With the rapid growth of the town later in the century the chapel was sold and St. Saviour’s Church, built in New Road in 1877 by the Free Episcopal Church of England, was bought in 1896 and the nearby Jubilee Hall, renamed ‘Wesley Hall’, in 1907. In 1909 half the cost of a new pipe organ in the church was contributed by the philanthropist Andrew Carnegie.

Prominent among the Wesleyans for much of the century, both as a teacher and as a local preacher, was Henry Lock (1806-1895).

In the 1930s William E. Sangster, later to become famous as minister at Westminster Central Hall,, was stationed in Littlehampton as a probationer.

In 1875 the Primitive Methodists launched their Littlehampton Mission (becoming the Worthing and Littlehampton Mission in 1879, with a church, seating about 150, opened at Wick the following year. Despite requests in both 1889 and 1905 that Littlehampton be transferred to the Worthing PM Circuit, this was declined and the society remained in the Chichester Circuit. By 1904 membership was down to 18 and by 1925 to 11. Following Methodist Union in 1932, the Wick and Rustington societies came under Chichester Circuit in 1937 and in 1968 the Wick Chapel was sold and demolished as part of a road-widening scheme.

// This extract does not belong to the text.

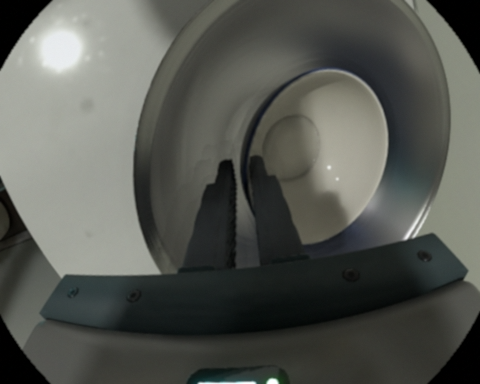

In 1977 talks began with the United Reformed (formerly Congregational) Church, opened in 1861, which resulted in 1980 in the union of the two congregations as Littlehampton United Church in the URC church premises at the junction of Arundel Road and High Street. The former Methodist New Road premises were demolished.

Quotations

'Some of [Sangster's] duties a young probationer he must have found very difficult. His own church at Littlehampton was divided on his arrival by a serious quarrel between two women. He talked to each alone, and then to them both together. He pleaded for a reconciliation and attempted to cement it in prayer, so the three knelt down in the chapel vestry. All went well until one of the two women added a line or two of prayer in a helpful way; her rival interpreted what she said as a deliberate violation of the treaty that had only just been ratified, and the minister had to jump to his feet to prevent murder. He was, fortunately, very agile in those days. One inhabitant of Littlehampton recalls seeing him leap over the back of an open moving car into a seat, in order not to miss it.'

Paul Sangster, Doctor Sangster, p.61

Sources
  • Littlehampton Methodism 1800-1980
  • Jill Belchamber, History of the Littlehampton United Church (2013)
  • The Widening Way: the Story of Methodism in Worthing, Shoreham and district 1820-1970 (c.1970)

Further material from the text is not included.